Santastealer Emerges as New MaaS Infostealer

22-Dec-2025
Label: Malware
Threat Level: Medium

A newly identified malware-as-a-service (MaaS) infostealer has surfaced in the cybercrime underground. Targeting Windows systems, the malware focuses on stealing credentials, browser data, cryptocurrency wallets, documents and messaging application information using in-memory execution to evade file-based detection. Its service-based distribution model lowers the barrier for adoption among multiple threat actors, amplifying risks such as credential theft, session hijacking, financial fraud and unauthorized access to compromised browsers and digital wallets across both consumer and enterprise environments.

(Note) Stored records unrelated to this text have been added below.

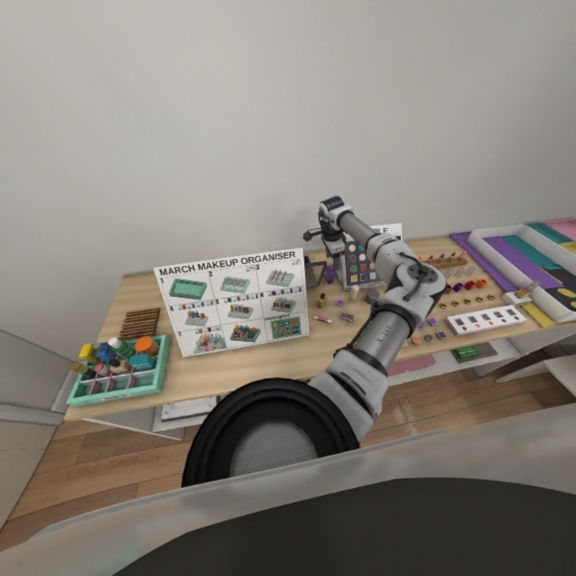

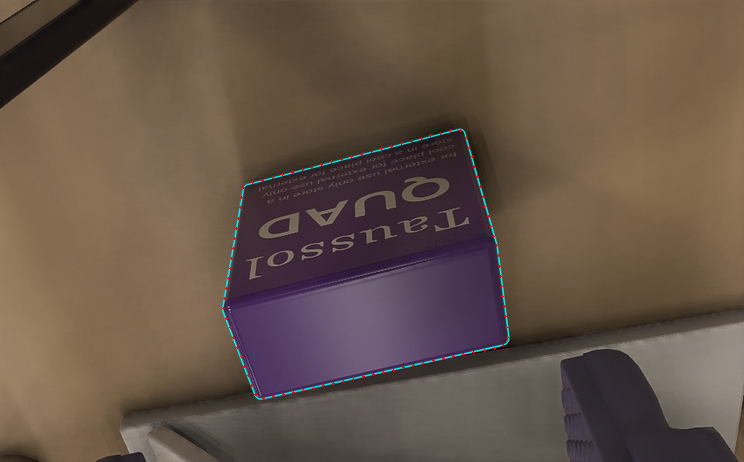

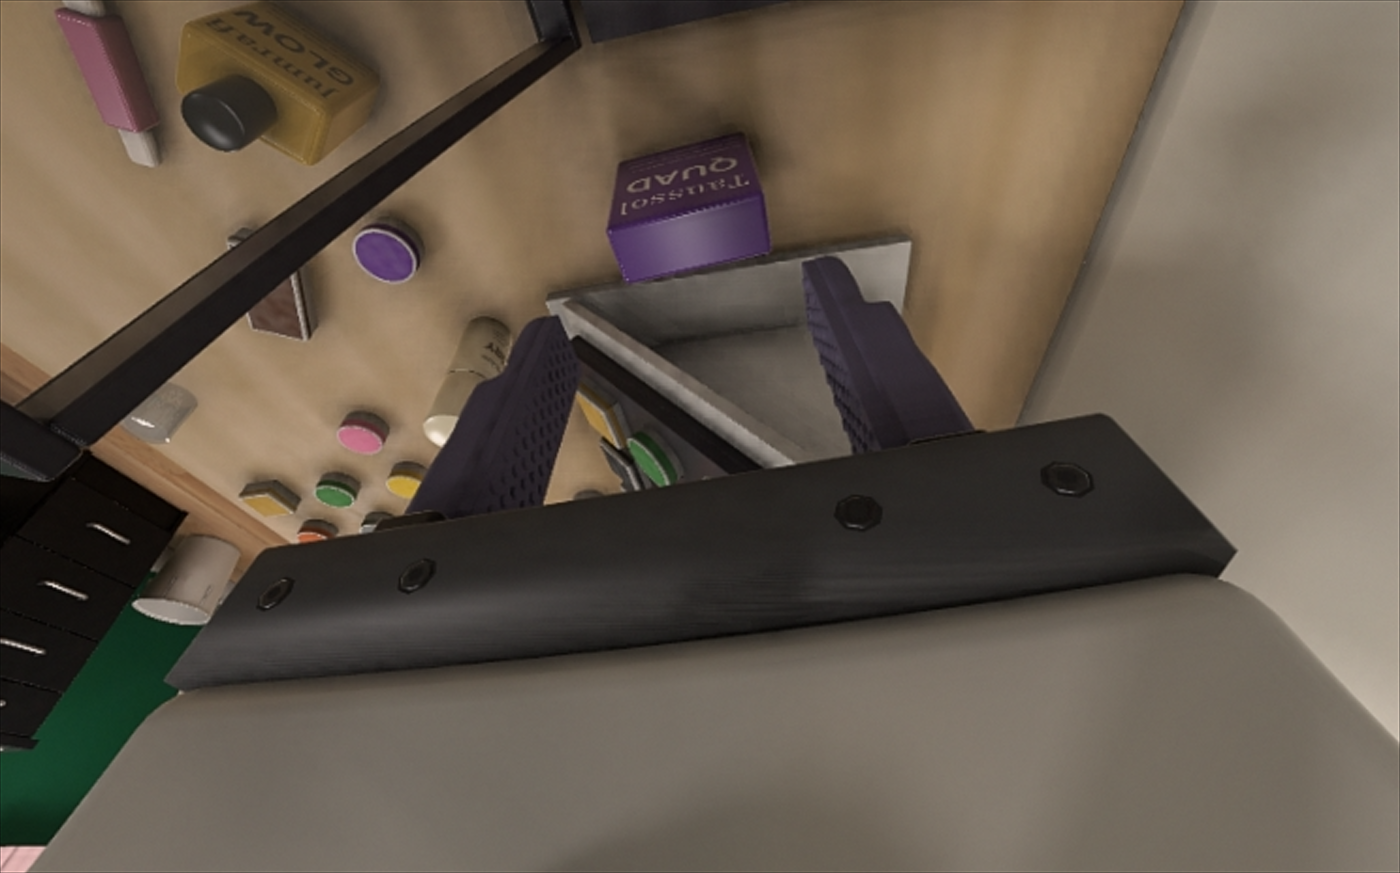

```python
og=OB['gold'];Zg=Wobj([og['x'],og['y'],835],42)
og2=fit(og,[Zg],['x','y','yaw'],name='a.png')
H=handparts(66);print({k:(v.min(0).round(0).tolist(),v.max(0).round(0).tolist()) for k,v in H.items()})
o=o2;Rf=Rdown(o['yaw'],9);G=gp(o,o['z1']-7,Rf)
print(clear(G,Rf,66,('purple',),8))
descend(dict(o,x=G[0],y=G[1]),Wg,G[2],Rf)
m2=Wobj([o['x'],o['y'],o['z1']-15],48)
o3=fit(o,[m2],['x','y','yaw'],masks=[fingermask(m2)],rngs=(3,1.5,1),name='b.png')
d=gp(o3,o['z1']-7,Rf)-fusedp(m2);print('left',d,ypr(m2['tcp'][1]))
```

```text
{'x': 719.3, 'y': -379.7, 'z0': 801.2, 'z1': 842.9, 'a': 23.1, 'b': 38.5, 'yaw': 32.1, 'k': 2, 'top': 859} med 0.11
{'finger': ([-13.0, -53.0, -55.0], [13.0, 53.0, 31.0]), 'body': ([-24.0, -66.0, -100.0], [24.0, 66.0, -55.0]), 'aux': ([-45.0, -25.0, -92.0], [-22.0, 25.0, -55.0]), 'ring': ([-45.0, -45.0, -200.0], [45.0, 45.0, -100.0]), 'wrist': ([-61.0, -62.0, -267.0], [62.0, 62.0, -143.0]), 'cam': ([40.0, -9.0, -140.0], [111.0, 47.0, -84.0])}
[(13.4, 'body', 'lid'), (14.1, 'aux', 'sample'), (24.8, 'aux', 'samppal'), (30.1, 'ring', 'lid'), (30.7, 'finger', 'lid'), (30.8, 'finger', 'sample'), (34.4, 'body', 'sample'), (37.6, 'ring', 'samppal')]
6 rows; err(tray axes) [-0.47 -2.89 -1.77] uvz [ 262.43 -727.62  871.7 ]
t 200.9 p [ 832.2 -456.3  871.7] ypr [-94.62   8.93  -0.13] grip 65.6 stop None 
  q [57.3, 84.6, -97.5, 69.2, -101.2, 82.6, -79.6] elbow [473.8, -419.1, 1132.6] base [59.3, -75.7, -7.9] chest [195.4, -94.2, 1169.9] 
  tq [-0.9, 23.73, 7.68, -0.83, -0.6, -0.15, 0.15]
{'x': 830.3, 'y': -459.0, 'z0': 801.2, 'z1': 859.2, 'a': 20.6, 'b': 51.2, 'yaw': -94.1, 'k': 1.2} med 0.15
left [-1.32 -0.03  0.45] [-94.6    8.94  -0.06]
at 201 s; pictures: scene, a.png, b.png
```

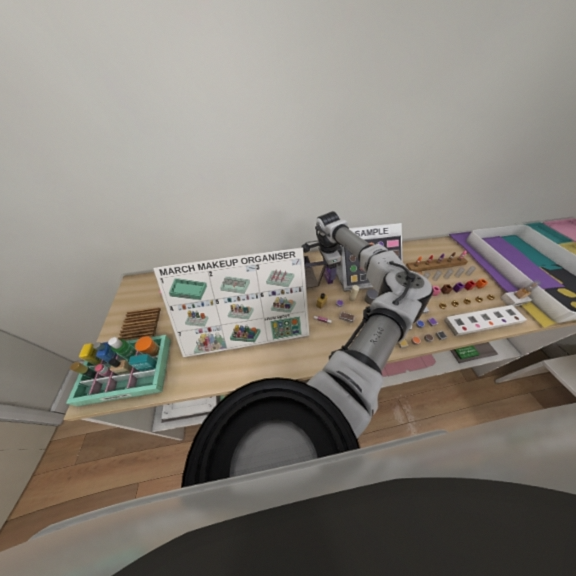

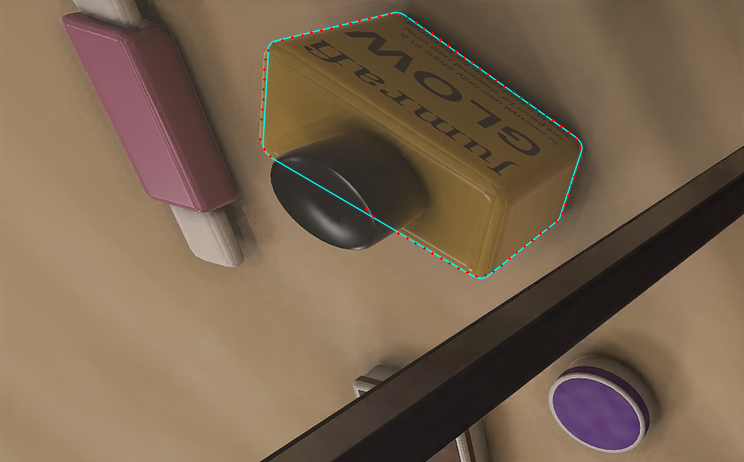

Analysis shows the infostealer is a modular, multi-threaded application written in C that leverages widely available tools and techniques. It includes functionality to bypass Chromium browser encryption, enabling access to protected credential stores and collects stolen data entirely in memory before compressing it into archives, splitting it into segments and exfiltrating it to command-and-control servers over unencrypted HTTP. While marketed as stealthy and polymorphic, the current build exposes numerous plaintext strings, exported symbols, and static configuration elements, indicating limited anti-analysis maturity. Promoted via messaging platforms and underground forums, the malware is commonly delivered through fake verification prompts, pirated software, and malicious downloads, positioning it for rapid scaling and continued evolution as adoption spreads among cybercriminal affiliates.